Registration at Haslingfield School prior to 1900 seems to have been a somewhat haphazard arrangement. Firstly, the Head was required to record the date of registration. Unlike today, where registration usually takes place at the beginnings of terms, children turned up at any time during the year. Heads also had to record dates of birth, and it would seem that children as young as two (the Head Teacher’s own child!) and three were admitted. Some were much older – seven or eight – and had not been to school previously. Schools also had to record where pupils were re-admitted, although Haslingfield School does not seem to have been too diligent here before 1900. It appears that some students registered, perhaps didn’t take kindly at first to school, and were re-registered a year or so later.
As well as the child’s name, the school had to record the parent’s (usually father’s) name. This reveals some prodigious fathering – Charles Butler, Reuben Hood and George Muncey each provided 11 entrants to the school in this period, and Joseph Barnard went one better, with 12. It’s interesting that it was felt necessary to note illegitimacy, although the practice seems to have ended by the end of the century. Some parents clearly could not remember the birthdays of some of their children, where only the month was recorded. Some names also provided problems for the school – a Jededdalyesse Chapman was registered in December 1878, causing a number of crossings-out in the ‘Names’ column.
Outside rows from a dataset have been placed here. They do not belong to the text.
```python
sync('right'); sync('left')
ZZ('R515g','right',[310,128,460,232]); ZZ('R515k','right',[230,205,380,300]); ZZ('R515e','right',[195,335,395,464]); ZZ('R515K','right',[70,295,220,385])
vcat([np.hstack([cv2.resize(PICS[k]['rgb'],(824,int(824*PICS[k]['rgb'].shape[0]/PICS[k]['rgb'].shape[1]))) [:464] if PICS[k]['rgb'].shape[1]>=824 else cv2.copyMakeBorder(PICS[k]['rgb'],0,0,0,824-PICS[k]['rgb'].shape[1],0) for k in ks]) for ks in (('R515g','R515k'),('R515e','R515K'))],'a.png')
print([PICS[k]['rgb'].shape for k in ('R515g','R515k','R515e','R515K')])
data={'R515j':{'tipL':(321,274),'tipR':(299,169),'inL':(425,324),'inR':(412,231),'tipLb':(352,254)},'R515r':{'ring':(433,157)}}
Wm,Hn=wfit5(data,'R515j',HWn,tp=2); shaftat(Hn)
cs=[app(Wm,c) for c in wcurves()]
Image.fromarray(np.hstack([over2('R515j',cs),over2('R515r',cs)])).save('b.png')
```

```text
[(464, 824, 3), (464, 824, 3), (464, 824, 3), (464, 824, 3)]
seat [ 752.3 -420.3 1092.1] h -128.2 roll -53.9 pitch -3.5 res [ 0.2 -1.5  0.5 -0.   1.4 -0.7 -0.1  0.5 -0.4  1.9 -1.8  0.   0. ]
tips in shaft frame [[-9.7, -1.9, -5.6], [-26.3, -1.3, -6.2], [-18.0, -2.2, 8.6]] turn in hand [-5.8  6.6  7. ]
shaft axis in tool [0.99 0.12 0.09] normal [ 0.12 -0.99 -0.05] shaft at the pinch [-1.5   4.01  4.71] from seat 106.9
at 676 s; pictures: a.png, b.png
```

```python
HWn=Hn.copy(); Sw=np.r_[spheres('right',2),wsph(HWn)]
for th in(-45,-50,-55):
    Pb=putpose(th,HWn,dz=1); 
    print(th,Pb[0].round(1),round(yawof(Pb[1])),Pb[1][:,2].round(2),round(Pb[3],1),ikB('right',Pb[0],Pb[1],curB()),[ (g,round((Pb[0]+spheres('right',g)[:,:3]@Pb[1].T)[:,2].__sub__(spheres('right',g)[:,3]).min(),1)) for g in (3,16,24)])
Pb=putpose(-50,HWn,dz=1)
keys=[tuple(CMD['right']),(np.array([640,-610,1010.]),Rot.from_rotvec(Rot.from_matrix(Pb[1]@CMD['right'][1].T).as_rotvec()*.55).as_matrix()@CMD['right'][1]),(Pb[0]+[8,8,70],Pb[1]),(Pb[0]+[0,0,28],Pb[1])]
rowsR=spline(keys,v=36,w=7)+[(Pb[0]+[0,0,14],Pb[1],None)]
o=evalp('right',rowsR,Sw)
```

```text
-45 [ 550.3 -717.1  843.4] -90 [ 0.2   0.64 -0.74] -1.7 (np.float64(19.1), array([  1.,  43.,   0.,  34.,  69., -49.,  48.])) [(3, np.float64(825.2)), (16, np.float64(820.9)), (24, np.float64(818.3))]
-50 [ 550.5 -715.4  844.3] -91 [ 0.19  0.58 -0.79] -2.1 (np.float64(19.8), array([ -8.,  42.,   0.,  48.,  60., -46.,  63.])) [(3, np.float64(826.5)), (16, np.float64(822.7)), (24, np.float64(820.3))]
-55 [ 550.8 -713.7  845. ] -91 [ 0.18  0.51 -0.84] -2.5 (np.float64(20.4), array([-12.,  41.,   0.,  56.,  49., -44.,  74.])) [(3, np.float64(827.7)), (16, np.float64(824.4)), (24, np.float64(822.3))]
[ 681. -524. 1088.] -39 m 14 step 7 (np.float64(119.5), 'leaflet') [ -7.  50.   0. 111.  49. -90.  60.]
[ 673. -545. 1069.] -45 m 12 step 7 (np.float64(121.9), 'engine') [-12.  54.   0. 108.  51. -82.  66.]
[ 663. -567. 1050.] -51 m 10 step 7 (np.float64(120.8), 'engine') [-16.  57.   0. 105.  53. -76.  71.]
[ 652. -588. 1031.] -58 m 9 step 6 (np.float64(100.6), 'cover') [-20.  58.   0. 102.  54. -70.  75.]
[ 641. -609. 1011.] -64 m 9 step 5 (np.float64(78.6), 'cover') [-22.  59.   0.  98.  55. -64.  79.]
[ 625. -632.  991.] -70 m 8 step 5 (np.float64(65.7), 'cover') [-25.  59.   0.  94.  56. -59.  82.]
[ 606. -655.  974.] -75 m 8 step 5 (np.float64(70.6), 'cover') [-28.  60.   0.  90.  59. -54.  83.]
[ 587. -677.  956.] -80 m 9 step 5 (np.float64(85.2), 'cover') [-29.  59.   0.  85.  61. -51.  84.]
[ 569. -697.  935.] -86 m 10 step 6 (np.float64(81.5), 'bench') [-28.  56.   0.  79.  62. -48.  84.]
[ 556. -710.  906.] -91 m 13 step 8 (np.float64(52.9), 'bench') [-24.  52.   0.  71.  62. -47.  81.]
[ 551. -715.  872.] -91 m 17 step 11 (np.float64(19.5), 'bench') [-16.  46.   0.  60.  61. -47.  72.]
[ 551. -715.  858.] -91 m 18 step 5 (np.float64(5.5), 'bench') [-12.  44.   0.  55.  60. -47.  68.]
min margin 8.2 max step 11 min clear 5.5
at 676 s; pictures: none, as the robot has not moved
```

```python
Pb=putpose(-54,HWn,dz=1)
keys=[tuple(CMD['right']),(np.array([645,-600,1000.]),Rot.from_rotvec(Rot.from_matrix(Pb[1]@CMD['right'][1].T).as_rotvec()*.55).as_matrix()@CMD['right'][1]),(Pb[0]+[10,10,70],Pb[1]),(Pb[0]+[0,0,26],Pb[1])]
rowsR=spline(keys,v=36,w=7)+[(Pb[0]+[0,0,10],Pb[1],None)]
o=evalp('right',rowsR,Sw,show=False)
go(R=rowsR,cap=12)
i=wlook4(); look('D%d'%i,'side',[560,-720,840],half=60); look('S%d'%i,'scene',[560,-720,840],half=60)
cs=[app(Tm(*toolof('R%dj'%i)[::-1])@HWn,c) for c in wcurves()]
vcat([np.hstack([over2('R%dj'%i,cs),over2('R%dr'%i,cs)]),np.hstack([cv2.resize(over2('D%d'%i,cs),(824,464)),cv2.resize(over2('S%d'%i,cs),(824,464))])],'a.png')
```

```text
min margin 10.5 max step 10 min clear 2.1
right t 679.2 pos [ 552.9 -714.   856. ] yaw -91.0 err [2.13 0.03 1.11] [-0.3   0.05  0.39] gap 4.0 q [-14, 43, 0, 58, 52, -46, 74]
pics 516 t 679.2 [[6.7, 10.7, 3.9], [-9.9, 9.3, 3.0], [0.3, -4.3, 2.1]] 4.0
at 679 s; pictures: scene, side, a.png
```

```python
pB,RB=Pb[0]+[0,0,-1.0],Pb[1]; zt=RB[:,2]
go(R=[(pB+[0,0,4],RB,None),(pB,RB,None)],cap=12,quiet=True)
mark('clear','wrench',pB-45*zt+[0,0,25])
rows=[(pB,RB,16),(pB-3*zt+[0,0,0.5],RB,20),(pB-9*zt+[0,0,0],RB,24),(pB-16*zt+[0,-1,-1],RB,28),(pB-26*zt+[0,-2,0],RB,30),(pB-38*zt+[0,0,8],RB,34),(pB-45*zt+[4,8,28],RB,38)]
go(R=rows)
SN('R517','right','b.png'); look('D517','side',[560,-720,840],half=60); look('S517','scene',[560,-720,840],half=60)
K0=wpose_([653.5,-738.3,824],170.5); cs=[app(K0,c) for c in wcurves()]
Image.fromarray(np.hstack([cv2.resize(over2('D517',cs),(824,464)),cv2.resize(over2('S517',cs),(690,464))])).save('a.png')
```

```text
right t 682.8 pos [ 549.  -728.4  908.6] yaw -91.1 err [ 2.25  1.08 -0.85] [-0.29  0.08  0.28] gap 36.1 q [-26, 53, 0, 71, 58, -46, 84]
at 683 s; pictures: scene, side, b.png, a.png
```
The school was also required to record ‘Exemptions’ – there was one for a boy becoming a blacksmith, and another becoming a pageboy – and the previous school of a pupil. There seems to have been minimal immigration in this period, as only about twenty of the 700 or so entries record such a school.
I’m hoping to produce a complete transcription of all the Admissions Registers up to1980, and post it on the website some time next year.